Isotopically selective IR multiphoton dissociation of SF6 in a pulsed gas dynamic flow interacting with solid surface Original Research Article

When a pulsed gas dynamically cooled supersonic molecular flow interacts with solid surface a pressure shock is formed in front of it, non-equilibrium conditions in which may be inverse to those in the incident (unperturbed) flow (T1,tr⩽T1,rot⩽T1,vib in the incident flow and T2,tr⩾T2,rot⩾T2,vib in the pressure shock; Ti,tr, Ti,rot and Ti,vib are the translational, the rotational and the vibrational temperatures of molecules accordingly).
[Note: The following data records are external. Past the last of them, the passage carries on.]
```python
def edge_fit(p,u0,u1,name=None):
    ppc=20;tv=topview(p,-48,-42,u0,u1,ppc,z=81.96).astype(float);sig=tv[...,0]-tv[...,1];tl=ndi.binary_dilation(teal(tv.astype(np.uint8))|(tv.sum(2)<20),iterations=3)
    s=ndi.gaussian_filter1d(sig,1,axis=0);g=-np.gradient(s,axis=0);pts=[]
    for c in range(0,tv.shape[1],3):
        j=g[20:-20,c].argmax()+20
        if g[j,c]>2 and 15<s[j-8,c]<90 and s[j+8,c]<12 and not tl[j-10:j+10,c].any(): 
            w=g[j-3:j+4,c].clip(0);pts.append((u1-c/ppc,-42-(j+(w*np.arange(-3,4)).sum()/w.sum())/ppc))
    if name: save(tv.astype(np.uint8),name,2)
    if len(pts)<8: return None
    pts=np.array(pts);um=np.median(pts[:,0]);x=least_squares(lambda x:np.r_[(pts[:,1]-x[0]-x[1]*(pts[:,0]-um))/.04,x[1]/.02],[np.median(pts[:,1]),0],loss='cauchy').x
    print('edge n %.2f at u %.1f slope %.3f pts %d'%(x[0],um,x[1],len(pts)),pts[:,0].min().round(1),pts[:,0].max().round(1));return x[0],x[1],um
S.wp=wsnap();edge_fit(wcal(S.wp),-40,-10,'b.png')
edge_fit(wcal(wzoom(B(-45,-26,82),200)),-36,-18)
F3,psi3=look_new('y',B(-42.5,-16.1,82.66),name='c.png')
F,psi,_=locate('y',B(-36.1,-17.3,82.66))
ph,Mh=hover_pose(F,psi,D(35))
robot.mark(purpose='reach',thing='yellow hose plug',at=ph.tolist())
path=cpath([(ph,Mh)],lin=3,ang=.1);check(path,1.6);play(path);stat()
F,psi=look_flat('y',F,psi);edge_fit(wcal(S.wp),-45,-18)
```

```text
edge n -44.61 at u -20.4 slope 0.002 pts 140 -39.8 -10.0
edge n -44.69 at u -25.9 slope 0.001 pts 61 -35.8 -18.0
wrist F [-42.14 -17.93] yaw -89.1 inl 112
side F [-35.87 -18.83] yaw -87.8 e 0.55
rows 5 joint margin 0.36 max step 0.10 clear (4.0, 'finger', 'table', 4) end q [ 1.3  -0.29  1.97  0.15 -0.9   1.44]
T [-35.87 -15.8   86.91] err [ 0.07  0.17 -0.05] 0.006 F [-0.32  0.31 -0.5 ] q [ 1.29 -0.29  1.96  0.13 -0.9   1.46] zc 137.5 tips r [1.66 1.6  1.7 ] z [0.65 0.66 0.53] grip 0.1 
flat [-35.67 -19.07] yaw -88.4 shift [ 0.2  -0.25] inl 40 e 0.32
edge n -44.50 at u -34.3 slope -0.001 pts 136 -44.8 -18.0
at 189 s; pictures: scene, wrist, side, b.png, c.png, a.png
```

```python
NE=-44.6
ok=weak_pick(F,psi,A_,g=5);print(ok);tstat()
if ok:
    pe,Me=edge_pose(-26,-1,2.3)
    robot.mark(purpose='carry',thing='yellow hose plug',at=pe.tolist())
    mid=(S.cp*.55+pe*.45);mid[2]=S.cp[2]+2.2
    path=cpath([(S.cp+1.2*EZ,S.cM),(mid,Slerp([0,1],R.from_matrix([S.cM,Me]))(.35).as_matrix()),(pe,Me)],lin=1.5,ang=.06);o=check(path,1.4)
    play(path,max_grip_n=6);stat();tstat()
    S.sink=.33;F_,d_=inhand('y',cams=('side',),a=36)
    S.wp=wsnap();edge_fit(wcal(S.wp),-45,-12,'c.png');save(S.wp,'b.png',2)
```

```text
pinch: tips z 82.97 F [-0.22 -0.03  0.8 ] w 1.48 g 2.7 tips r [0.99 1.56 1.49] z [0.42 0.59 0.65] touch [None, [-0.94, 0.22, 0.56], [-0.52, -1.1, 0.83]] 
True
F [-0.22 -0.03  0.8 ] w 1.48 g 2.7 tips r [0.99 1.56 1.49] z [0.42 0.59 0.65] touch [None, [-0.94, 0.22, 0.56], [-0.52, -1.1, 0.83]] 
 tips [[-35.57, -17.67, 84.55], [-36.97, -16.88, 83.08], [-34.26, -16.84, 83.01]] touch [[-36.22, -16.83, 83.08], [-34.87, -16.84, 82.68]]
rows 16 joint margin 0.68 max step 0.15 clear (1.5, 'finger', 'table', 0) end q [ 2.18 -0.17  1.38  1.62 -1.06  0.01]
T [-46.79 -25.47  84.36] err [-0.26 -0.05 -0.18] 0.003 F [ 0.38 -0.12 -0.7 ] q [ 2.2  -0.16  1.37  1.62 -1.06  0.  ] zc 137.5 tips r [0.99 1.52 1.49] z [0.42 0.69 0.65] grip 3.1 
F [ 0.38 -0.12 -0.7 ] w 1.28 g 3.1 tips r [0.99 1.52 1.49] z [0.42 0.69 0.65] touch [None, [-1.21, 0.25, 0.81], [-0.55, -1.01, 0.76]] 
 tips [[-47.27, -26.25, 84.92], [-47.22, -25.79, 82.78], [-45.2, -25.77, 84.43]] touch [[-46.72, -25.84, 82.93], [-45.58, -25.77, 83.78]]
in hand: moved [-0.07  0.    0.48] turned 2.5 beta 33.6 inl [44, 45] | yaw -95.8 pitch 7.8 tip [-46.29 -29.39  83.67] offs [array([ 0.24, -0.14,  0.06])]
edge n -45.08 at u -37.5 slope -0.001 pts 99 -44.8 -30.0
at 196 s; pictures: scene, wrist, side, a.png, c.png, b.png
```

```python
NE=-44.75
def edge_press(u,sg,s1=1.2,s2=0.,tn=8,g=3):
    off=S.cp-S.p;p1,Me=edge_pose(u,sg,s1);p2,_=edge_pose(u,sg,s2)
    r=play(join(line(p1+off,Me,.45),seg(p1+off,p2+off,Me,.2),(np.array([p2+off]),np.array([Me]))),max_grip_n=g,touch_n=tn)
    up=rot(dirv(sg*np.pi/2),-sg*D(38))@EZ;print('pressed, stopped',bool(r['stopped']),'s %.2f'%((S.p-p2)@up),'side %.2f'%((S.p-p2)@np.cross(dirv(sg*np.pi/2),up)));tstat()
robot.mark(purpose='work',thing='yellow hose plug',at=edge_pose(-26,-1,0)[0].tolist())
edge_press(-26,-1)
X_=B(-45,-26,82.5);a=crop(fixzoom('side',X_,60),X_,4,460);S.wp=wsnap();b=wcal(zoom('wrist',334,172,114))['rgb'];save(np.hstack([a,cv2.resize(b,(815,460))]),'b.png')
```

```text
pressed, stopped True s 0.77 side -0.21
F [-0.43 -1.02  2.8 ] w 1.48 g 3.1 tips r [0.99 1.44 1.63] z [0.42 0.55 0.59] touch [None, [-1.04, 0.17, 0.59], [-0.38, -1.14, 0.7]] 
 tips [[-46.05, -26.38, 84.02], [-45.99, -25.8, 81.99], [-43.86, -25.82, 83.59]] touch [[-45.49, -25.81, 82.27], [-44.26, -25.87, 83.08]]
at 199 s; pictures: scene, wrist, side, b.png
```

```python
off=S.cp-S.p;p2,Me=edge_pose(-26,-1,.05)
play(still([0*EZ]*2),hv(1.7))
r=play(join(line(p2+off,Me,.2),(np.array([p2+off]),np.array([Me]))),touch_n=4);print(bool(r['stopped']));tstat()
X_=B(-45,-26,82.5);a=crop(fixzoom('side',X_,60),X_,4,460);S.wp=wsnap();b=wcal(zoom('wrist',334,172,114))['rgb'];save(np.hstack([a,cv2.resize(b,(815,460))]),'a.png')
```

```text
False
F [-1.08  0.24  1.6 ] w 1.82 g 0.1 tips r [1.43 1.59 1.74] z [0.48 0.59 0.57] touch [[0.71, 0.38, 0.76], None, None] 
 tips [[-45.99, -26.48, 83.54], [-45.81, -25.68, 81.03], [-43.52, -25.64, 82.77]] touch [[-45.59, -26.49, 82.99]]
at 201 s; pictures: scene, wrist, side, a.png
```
Isotopically selective IR multiphoton dissociation of SF6 (i) in the non-equilibrium conditions of the pressure shock, (ii) in the flow incident on the surface, and (iii) in an unperturbed flow was investigated. The parameters of the molecular flow and the conditions of formation of the pressure shock were studied. The time-of-flight spectra of SF6 in the flow interacting with surface were obtained. The dissociation yield of SF6 versus the excitation laser energy and frequency in the flow interacting with surface was investigated. The SF4 product yield and the selectivity of SF6 dissociation were measured. It is shown, that the efficiency of isotopically selective dissociation of molecules in the pulsed gas dynamic flow can be essentially increased at the expense of formation of a pressure shock in the front of the surface. The concentration and temperature of SF6 in the pressure shock are estimated and the obtained results are discussed.